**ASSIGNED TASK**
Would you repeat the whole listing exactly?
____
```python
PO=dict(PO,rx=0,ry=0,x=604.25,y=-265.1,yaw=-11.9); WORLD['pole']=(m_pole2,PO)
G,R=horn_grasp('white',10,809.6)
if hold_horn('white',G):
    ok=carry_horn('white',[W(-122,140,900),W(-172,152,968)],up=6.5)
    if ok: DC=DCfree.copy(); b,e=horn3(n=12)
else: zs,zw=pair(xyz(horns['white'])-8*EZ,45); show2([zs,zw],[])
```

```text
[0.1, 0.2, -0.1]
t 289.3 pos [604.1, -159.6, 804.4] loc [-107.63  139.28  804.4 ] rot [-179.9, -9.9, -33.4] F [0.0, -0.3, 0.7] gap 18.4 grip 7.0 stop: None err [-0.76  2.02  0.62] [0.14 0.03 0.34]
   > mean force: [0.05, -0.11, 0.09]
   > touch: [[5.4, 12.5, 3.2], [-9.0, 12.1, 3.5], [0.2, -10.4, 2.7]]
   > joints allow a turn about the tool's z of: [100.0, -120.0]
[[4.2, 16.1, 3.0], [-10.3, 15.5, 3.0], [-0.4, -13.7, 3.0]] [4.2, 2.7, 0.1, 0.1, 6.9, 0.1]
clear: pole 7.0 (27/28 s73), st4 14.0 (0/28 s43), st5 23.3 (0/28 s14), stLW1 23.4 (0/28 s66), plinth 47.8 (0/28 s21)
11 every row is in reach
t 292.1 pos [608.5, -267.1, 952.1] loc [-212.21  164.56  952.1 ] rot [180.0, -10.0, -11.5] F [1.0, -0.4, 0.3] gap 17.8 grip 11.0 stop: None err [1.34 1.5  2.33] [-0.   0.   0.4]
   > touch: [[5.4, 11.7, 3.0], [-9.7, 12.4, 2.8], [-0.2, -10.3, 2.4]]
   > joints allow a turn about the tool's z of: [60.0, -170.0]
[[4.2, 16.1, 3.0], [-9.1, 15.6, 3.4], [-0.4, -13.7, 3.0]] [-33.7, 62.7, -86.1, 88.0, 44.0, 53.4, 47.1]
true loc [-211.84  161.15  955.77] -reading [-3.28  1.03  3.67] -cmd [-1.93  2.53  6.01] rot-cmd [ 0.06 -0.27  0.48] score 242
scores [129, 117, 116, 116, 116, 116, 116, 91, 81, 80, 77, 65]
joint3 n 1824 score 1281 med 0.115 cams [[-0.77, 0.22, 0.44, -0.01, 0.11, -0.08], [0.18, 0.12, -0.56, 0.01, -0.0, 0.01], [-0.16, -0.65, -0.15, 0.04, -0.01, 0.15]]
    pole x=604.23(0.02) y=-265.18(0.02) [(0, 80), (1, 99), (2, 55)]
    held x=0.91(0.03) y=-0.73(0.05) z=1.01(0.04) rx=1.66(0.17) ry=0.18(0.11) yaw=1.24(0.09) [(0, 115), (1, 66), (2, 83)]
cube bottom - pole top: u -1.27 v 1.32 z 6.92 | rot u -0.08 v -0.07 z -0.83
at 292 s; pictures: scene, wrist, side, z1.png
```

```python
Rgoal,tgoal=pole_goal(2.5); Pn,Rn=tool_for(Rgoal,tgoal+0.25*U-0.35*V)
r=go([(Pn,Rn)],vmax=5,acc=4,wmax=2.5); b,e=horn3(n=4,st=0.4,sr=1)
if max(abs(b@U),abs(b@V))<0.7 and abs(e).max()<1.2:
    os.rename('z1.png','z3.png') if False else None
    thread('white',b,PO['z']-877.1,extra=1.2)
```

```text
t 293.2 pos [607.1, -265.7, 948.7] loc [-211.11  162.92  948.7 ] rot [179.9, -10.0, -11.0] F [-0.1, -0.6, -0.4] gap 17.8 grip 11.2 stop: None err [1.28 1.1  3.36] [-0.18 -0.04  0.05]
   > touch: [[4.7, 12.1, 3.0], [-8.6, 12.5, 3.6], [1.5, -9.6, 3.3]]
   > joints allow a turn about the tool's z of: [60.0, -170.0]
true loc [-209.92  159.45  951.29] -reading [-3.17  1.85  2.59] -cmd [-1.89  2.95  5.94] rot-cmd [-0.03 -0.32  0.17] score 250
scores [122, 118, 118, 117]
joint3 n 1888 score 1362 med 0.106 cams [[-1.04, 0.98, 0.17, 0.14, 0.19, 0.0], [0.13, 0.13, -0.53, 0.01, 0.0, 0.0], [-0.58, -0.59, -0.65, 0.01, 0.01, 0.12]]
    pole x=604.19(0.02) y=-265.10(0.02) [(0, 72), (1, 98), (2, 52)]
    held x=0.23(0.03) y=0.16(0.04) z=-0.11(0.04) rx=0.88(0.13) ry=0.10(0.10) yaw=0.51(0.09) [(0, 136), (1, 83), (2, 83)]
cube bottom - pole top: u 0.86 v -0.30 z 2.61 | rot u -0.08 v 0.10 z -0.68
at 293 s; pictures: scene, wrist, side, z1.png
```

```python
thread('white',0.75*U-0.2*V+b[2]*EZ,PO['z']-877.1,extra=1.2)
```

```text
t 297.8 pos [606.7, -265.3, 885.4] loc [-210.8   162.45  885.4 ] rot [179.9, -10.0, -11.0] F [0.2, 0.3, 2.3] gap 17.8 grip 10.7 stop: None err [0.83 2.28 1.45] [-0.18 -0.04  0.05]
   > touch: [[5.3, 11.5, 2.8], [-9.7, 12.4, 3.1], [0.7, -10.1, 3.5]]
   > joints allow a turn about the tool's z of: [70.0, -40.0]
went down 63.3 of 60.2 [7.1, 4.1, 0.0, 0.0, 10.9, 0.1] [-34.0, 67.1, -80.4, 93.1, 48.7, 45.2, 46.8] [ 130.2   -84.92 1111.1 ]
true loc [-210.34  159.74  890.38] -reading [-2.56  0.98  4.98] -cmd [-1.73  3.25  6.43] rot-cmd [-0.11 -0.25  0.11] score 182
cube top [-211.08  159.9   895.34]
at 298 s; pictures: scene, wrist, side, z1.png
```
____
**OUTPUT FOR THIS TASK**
```python
PO=dict(PO,rx=0,ry=0,x=604.25,y=-265.1,yaw=-11.9); WORLD['pole']=(m_pole2,PO)
G,R=horn_grasp('white',10,809.6)
if hold_horn('white',G):
    ok=carry_horn('white',[W(-122,140,900),W(-172,152,968)],up=6.5)
    if ok: DC=DCfree.copy(); b,e=horn3(n=12)
else: zs,zw=pair(xyz(horns['white'])-8*EZ,45); show2([zs,zw],[])
```

```text
[0.1, 0.2, -0.1]
t 289.3 pos [604.1, -159.6, 804.4] loc [-107.63  139.28  804.4 ] rot [-179.9, -9.9, -33.4] F [0.0, -0.3, 0.7] gap 18.4 grip 7.0 stop: None err [-0.76  2.02  0.62] [0.14 0.03 0.34]
   > mean force: [0.05, -0.11, 0.09]
   > touch: [[5.4, 12.5, 3.2], [-9.0, 12.1, 3.5], [0.2, -10.4, 2.7]]
   > joints allow a turn about the tool's z of: [100.0, -120.0]
[[4.2, 16.1, 3.0], [-10.3, 15.5, 3.0], [-0.4, -13.7, 3.0]] [4.2, 2.7, 0.1, 0.1, 6.9, 0.1]
clear: pole 7.0 (27/28 s73), st4 14.0 (0/28 s43), st5 23.3 (0/28 s14), stLW1 23.4 (0/28 s66), plinth 47.8 (0/28 s21)
11 every row is in reach
t 292.1 pos [608.5, -267.1, 952.1] loc [-212.21  164.56  952.1 ] rot [180.0, -10.0, -11.5] F [1.0, -0.4, 0.3] gap 17.8 grip 11.0 stop: None err [1.34 1.5  2.33] [-0.   0.   0.4]
   > touch: [[5.4, 11.7, 3.0], [-9.7, 12.4, 2.8], [-0.2, -10.3, 2.4]]
   > joints allow a turn about the tool's z of: [60.0, -170.0]
[[4.2, 16.1, 3.0], [-9.1, 15.6, 3.4], [-0.4, -13.7, 3.0]] [-33.7, 62.7, -86.1, 88.0, 44.0, 53.4, 47.1]
true loc [-211.84  161.15  955.77] -reading [-3.28  1.03  3.67] -cmd [-1.93  2.53  6.01] rot-cmd [ 0.06 -0.27  0.48] score 242
scores [129, 117, 116, 116, 116, 116, 116, 91, 81, 80, 77, 65]
joint3 n 1824 score 1281 med 0.115 cams [[-0.77, 0.22, 0.44, -0.01, 0.11, -0.08], [0.18, 0.12, -0.56, 0.01, -0.0, 0.01], [-0.16, -0.65, -0.15, 0.04, -0.01, 0.15]]
    pole x=604.23(0.02) y=-265.18(0.02) [(0, 80), (1, 99), (2, 55)]
    held x=0.91(0.03) y=-0.73(0.05) z=1.01(0.04) rx=1.66(0.17) ry=0.18(0.11) yaw=1.24(0.09) [(0, 115), (1, 66), (2, 83)]
cube bottom - pole top: u -1.27 v 1.32 z 6.92 | rot u -0.08 v -0.07 z -0.83
at 292 s; pictures: scene, wrist, side, z1.png
```

```python
Rgoal,tgoal=pole_goal(2.5); Pn,Rn=tool_for(Rgoal,tgoal+0.25*U-0.35*V)
r=go([(Pn,Rn)],vmax=5,acc=4,wmax=2.5); b,e=horn3(n=4,st=0.4,sr=1)
if max(abs(b@U),abs(b@V))<0.7 and abs(e).max()<1.2:
    os.rename('z1.png','z3.png') if False else None
    thread('white',b,PO['z']-877.1,extra=1.2)
```

```text
t 293.2 pos [607.1, -265.7, 948.7] loc [-211.11  162.92  948.7 ] rot [179.9, -10.0, -11.0] F [-0.1, -0.6, -0.4] gap 17.8 grip 11.2 stop: None err [1.28 1.1  3.36] [-0.18 -0.04  0.05]
   > touch: [[4.7, 12.1, 3.0], [-8.6, 12.5, 3.6], [1.5, -9.6, 3.3]]
   > joints allow a turn about the tool's z of: [60.0, -170.0]
true loc [-209.92  159.45  951.29] -reading [-3.17  1.85  2.59] -cmd [-1.89  2.95  5.94] rot-cmd [-0.03 -0.32  0.17] score 250
scores [122, 118, 118, 117]
joint3 n 1888 score 1362 med 0.106 cams [[-1.04, 0.98, 0.17, 0.14, 0.19, 0.0], [0.13, 0.13, -0.53, 0.01, 0.0, 0.0], [-0.58, -0.59, -0.65, 0.01, 0.01, 0.12]]
    pole x=604.19(0.02) y=-265.10(0.02) [(0, 72), (1, 98), (2, 52)]
    held x=0.23(0.03) y=0.16(0.04) z=-0.11(0.04) rx=0.88(0.13) ry=0.10(0.10) yaw=0.51(0.09) [(0, 136), (1, 83), (2, 83)]
cube bottom - pole top: u 0.86 v -0.30 z 2.61 | rot u -0.08 v 0.10 z -0.68
at 293 s; pictures: scene, wrist, side, z1.png
```

```python
thread('white',0.75*U-0.2*V+b[2]*EZ,PO['z']-877.1,extra=1.2)
```

```text
t 297.8 pos [606.7, -265.3, 885.4] loc [-210.8   162.45  885.4 ] rot [179.9, -10.0, -11.0] F [0.2, 0.3, 2.3] gap 17.8 grip 10.7 stop: None err [0.83 2.28 1.45] [-0.18 -0.04  0.05]
   > touch: [[5.3, 11.5, 2.8], [-9.7, 12.4, 3.1], [0.7, -10.1, 3.5]]
   > joints allow a turn about the tool's z of: [70.0, -40.0]
went down 63.3 of 60.2 [7.1, 4.1, 0.0, 0.0, 10.9, 0.1] [-34.0, 67.1, -80.4, 93.1, 48.7, 45.2, 46.8] [ 130.2   -84.92 1111.1 ]
true loc [-210.34  159.74  890.38] -reading [-2.56  0.98  4.98] -cmd [-1.73  3.25  6.43] rot-cmd [-0.11 -0.25  0.11] score 182
cube top [-211.08  159.9   895.34]
at 298 s; pictures: scene, wrist, side, z1.png
```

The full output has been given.